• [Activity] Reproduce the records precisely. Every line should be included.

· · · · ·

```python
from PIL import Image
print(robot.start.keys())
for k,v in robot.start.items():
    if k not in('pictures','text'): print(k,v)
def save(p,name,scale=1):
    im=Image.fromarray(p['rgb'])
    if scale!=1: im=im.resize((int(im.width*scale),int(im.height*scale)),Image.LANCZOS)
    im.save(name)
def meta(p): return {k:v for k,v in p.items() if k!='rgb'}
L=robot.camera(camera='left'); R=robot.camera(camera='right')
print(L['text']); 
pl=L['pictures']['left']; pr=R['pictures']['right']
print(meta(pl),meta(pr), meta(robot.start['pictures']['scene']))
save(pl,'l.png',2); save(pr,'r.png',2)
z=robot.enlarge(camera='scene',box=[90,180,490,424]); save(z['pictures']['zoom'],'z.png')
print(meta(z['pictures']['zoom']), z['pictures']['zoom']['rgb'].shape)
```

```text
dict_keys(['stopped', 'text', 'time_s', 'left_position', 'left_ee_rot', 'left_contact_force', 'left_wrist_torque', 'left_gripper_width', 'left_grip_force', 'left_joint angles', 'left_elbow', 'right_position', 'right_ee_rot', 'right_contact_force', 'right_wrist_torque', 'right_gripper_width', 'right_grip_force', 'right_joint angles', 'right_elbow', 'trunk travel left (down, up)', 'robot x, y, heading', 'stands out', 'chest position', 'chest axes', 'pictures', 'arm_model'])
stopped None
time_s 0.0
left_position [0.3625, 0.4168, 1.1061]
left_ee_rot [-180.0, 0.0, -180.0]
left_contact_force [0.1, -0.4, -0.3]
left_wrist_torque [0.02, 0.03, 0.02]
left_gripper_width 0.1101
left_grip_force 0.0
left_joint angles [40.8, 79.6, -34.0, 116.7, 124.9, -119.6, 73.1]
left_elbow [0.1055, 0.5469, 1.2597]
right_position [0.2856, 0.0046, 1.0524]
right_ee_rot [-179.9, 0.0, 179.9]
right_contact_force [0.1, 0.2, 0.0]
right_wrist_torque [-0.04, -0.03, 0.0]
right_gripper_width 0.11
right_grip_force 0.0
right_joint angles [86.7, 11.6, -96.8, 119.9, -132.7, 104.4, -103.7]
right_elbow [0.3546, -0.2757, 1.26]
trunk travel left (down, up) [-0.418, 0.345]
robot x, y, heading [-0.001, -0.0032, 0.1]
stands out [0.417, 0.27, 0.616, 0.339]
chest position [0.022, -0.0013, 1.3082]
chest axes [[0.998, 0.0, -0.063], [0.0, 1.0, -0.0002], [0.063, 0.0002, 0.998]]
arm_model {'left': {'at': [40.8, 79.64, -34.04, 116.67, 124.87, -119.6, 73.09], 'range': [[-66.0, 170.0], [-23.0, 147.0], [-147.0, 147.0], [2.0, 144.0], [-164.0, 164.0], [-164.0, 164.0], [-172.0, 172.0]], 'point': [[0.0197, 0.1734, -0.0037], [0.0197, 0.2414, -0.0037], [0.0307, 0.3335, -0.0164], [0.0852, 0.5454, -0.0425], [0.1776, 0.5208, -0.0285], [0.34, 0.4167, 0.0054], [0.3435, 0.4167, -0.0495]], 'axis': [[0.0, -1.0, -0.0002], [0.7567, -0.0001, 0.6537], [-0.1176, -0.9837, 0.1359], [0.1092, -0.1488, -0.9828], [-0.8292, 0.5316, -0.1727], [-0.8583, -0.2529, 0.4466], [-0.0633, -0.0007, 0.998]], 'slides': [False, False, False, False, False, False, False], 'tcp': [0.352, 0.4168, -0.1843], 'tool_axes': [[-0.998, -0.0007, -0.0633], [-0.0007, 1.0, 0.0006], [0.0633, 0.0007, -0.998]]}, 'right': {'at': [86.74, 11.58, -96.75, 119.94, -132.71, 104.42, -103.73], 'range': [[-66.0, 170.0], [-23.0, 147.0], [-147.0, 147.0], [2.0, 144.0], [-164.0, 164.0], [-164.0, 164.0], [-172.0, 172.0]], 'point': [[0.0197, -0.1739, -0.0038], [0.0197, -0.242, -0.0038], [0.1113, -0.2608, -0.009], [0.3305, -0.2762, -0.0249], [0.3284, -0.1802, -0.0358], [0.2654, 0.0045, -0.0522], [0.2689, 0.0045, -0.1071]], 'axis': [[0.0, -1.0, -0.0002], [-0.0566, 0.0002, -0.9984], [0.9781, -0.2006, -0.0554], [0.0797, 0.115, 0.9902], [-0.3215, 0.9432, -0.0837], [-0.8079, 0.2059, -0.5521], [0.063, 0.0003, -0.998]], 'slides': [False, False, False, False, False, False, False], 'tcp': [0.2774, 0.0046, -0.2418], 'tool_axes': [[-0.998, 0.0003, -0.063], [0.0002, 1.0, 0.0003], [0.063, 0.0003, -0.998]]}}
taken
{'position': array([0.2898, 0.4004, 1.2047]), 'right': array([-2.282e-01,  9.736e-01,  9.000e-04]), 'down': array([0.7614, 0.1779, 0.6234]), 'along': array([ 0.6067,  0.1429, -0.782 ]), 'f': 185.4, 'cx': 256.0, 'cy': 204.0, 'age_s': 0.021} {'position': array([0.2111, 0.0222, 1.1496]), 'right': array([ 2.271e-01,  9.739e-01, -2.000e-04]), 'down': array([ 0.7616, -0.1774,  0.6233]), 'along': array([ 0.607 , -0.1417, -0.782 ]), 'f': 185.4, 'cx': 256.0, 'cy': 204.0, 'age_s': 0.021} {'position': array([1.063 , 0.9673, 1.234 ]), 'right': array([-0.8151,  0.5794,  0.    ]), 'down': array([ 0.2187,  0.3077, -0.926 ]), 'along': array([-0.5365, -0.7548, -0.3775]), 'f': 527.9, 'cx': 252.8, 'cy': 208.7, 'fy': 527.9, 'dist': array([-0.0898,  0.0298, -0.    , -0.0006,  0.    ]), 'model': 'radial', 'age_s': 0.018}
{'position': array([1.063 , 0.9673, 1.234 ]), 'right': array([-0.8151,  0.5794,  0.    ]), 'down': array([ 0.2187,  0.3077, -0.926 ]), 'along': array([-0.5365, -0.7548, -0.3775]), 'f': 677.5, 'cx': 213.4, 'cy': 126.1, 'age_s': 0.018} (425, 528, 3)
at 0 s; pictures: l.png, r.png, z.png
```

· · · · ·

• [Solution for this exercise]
```python
from PIL import Image
print(robot.start.keys())
for k,v in robot.start.items():
    if k not in('pictures','text'): print(k,v)
def save(p,name,scale=1):
    im=Image.fromarray(p['rgb'])
    if scale!=1: im=im.resize((int(im.width*scale),int(im.height*scale)),Image.LANCZOS)
    im.save(name)
def meta(p): return {k:v for k,v in p.items() if k!='rgb'}
L=robot.camera(camera='left'); R=robot.camera(camera='right')
print(L['text']); 
pl=L['pictures']['left']; pr=R['pictures']['right']
print(meta(pl),meta(pr), meta(robot.start['pictures']['scene']))
save(pl,'l.png',2); save(pr,'r.png',2)
z=robot.enlarge(camera='scene',box=[90,180,490,424]); save(z['pictures']['zoom'],'z.png')
print(meta(z['pictures']['zoom']), z['pictures']['zoom']['rgb'].shape)
```

```text
dict_keys(['stopped', 'text', 'time_s', 'left_position', 'left_ee_rot', 'left_contact_force', 'left_wrist_torque', 'left_gripper_width', 'left_grip_force', 'left_joint angles', 'left_elbow', 'right_position', 'right_ee_rot', 'right_contact_force', 'right_wrist_torque', 'right_gripper_width', 'right_grip_force', 'right_joint angles', 'right_elbow', 'trunk travel left (down, up)', 'robot x, y, heading', 'stands out', 'chest position', 'chest axes', 'pictures', 'arm_model'])
stopped None
time_s 0.0
left_position [0.3625, 0.4168, 1.1061]
left_ee_rot [-180.0, 0.0, -180.0]
left_contact_force [0.1, -0.4, -0.3]
left_wrist_torque [0.02, 0.03, 0.02]
left_gripper_width 0.1101
left_grip_force 0.0
left_joint angles [40.8, 79.6, -34.0, 116.7, 124.9, -119.6, 73.1]
left_elbow [0.1055, 0.5469, 1.2597]
right_position [0.2856, 0.0046, 1.0524]
right_ee_rot [-179.9, 0.0, 179.9]
right_contact_force [0.1, 0.2, 0.0]
right_wrist_torque [-0.04, -0.03, 0.0]
right_gripper_width 0.11
right_grip_force 0.0
right_joint angles [86.7, 11.6, -96.8, 119.9, -132.7, 104.4, -103.7]
right_elbow [0.3546, -0.2757, 1.26]
trunk travel left (down, up) [-0.418, 0.345]
robot x, y, heading [-0.001, -0.0032, 0.1]
stands out [0.417, 0.27, 0.616, 0.339]
chest position [0.022, -0.0013, 1.3082]
chest axes [[0.998, 0.0, -0.063], [0.0, 1.0, -0.0002], [0.063, 0.0002, 0.998]]
arm_model {'left': {'at': [40.8, 79.64, -34.04, 116.67, 124.87, -119.6, 73.09], 'range': [[-66.0, 170.0], [-23.0, 147.0], [-147.0, 147.0], [2.0, 144.0], [-164.0, 164.0], [-164.0, 164.0], [-172.0, 172.0]], 'point': [[0.0197, 0.1734, -0.0037], [0.0197, 0.2414, -0.0037], [0.0307, 0.3335, -0.0164], [0.0852, 0.5454, -0.0425], [0.1776, 0.5208, -0.0285], [0.34, 0.4167, 0.0054], [0.3435, 0.4167, -0.0495]], 'axis': [[0.0, -1.0, -0.0002], [0.7567, -0.0001, 0.6537], [-0.1176, -0.9837, 0.1359], [0.1092, -0.1488, -0.9828], [-0.8292, 0.5316, -0.1727], [-0.8583, -0.2529, 0.4466], [-0.0633, -0.0007, 0.998]], 'slides': [False, False, False, False, False, False, False], 'tcp': [0.352, 0.4168, -0.1843], 'tool_axes': [[-0.998, -0.0007, -0.0633], [-0.0007, 1.0, 0.0006], [0.0633, 0.0007, -0.998]]}, 'right': {'at': [86.74, 11.58, -96.75, 119.94, -132.71, 104.42, -103.73], 'range': [[-66.0, 170.0], [-23.0, 147.0], [-147.0, 147.0], [2.0, 144.0], [-164.0, 164.0], [-164.0, 164.0], [-172.0, 172.0]], 'point': [[0.0197, -0.1739, -0.0038], [0.0197, -0.242, -0.0038], [0.1113, -0.2608, -0.009], [0.3305, -0.2762, -0.0249], [0.3284, -0.1802, -0.0358], [0.2654, 0.0045, -0.0522], [0.2689, 0.0045, -0.1071]], 'axis': [[0.0, -1.0, -0.0002], [-0.0566, 0.0002, -0.9984], [0.9781, -0.2006, -0.0554], [0.0797, 0.115, 0.9902], [-0.3215, 0.9432, -0.0837], [-0.8079, 0.2059, -0.5521], [0.063, 0.0003, -0.998]], 'slides': [False, False, False, False, False, False, False], 'tcp': [0.2774, 0.0046, -0.2418], 'tool_axes': [[-0.998, 0.0003, -0.063], [0.0002, 1.0, 0.0003], [0.063, 0.0003, -0.998]]}}
taken
{'position': array([0.2898, 0.4004, 1.2047]), 'right': array([-2.282e-01,  9.736e-01,  9.000e-04]), 'down': array([0.7614, 0.1779, 0.6234]), 'along': array([ 0.6067,  0.1429, -0.782 ]), 'f': 185.4, 'cx': 256.0, 'cy': 204.0, 'age_s': 0.021} {'position': array([0.2111, 0.0222, 1.1496]), 'right': array([ 2.271e-01,  9.739e-01, -2.000e-04]), 'down': array([ 0.7616, -0.1774,  0.6233]), 'along': array([ 0.607 , -0.1417, -0.782 ]), 'f': 185.4, 'cx': 256.0, 'cy': 204.0, 'age_s': 0.021} {'position': array([1.063 , 0.9673, 1.234 ]), 'right': array([-0.8151,  0.5794,  0.    ]), 'down': array([ 0.2187,  0.3077, -0.926 ]), 'along': array([-0.5365, -0.7548, -0.3775]), 'f': 527.9, 'cx': 252.8, 'cy': 208.7, 'fy': 527.9, 'dist': array([-0.0898,  0.0298, -0.    , -0.0006,  0.    ]), 'model': 'radial', 'age_s': 0.018}
{'position': array([1.063 , 0.9673, 1.234 ]), 'right': array([-0.8151,  0.5794,  0.    ]), 'down': array([ 0.2187,  0.3077, -0.926 ]), 'along': array([-0.5365, -0.7548, -0.3775]), 'f': 677.5, 'cx': 213.4, 'cy': 126.1, 'age_s': 0.018} (425, 528, 3)
at 0 s; pictures: l.png, r.png, z.png
```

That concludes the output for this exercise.